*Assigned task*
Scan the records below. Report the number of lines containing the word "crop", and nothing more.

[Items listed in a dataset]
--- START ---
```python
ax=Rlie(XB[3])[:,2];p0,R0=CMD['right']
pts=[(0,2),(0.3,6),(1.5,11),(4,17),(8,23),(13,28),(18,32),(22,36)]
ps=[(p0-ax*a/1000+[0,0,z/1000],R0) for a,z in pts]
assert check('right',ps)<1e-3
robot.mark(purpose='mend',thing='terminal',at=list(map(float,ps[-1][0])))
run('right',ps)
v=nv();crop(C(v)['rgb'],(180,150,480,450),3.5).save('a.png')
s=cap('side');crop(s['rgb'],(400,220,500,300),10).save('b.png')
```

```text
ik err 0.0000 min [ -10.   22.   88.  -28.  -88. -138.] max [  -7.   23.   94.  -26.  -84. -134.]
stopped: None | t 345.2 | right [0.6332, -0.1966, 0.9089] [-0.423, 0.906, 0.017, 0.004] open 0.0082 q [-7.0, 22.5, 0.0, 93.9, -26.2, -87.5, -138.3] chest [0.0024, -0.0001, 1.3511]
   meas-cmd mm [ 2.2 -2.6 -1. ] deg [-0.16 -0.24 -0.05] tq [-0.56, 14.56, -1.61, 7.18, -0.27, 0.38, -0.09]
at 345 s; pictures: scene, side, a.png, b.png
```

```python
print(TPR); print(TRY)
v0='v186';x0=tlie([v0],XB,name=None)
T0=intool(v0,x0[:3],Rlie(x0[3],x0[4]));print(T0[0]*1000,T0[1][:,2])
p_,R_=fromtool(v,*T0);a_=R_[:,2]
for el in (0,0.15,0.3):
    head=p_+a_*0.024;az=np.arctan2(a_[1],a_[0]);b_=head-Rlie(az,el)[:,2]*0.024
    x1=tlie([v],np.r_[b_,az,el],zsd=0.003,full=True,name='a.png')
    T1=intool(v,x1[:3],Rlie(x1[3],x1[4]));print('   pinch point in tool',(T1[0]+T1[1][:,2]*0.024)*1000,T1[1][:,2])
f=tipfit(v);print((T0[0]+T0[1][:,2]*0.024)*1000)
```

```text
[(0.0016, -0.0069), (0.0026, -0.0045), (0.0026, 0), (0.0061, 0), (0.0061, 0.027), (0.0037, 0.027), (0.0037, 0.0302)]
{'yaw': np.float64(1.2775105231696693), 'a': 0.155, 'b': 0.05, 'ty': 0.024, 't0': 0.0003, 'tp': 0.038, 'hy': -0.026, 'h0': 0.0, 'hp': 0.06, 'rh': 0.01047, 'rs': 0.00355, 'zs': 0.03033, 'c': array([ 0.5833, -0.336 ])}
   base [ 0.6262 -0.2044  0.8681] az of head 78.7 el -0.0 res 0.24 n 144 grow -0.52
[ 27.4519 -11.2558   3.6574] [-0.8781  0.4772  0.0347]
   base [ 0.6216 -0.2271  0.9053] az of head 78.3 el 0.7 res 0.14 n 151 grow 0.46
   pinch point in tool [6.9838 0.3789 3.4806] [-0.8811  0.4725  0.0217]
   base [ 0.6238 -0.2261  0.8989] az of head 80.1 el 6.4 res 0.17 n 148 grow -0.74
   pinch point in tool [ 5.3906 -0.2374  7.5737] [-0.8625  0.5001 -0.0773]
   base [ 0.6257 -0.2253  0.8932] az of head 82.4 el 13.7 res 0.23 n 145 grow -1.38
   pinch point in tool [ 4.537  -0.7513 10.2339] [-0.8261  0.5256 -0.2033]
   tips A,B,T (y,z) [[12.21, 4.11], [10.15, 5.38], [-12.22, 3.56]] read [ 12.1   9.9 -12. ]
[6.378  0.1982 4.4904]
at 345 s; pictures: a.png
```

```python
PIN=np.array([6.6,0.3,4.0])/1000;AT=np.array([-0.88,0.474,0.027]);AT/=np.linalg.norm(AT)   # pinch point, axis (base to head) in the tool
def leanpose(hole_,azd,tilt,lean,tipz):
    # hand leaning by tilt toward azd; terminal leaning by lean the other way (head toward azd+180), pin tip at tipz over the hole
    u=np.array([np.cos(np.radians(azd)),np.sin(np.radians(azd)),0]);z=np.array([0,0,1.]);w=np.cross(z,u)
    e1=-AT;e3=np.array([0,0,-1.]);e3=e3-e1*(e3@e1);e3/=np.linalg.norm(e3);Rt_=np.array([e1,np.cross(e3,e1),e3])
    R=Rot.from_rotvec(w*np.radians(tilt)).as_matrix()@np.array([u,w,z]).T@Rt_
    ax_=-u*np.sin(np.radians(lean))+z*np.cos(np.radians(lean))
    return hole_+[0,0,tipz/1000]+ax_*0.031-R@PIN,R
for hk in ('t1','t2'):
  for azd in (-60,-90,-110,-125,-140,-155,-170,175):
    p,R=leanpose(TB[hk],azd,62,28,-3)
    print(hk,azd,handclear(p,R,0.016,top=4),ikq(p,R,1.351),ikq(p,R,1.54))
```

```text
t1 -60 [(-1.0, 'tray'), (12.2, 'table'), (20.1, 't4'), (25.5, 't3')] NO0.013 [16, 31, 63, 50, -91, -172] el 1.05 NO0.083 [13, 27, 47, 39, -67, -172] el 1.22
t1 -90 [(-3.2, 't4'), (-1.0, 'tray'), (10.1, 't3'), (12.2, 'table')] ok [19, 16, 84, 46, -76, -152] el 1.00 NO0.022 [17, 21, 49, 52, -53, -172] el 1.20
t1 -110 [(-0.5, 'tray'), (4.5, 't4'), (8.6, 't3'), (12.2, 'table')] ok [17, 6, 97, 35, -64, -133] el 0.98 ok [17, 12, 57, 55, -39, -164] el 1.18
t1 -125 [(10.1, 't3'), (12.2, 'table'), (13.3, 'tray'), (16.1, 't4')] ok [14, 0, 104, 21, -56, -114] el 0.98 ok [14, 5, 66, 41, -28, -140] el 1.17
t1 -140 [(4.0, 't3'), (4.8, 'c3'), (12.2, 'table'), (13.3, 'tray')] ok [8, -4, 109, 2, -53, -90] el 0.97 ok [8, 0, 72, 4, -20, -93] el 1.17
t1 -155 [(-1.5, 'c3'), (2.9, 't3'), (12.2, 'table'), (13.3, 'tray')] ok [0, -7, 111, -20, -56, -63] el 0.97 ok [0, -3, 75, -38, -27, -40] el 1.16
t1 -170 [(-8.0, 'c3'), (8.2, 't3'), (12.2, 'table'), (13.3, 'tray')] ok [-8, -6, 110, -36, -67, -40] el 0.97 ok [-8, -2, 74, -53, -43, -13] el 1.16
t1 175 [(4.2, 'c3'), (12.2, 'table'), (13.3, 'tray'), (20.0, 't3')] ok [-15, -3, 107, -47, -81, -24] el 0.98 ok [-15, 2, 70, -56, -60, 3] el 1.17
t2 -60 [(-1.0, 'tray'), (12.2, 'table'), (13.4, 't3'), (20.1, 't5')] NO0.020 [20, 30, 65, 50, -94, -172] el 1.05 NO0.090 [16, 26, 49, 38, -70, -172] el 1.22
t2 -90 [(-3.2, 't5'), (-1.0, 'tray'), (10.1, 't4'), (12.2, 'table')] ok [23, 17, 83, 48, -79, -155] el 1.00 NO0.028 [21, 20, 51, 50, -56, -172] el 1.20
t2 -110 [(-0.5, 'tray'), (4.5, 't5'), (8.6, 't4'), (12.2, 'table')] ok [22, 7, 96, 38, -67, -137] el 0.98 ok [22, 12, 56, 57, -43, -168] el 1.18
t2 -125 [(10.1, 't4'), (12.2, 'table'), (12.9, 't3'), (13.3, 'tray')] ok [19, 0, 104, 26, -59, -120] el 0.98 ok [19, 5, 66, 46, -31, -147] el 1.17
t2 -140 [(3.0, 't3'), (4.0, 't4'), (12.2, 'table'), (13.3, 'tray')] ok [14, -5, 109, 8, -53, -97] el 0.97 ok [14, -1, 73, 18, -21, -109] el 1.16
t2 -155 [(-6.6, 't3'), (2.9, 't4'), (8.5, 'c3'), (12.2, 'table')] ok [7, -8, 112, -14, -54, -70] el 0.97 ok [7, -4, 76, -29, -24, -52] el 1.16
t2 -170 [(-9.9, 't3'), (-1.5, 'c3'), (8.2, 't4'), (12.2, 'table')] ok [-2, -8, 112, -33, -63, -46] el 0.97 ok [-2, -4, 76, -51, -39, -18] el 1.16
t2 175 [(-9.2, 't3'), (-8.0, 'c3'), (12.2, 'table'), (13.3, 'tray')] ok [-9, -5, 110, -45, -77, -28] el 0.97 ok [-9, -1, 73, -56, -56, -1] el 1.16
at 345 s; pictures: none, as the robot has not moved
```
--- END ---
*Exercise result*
2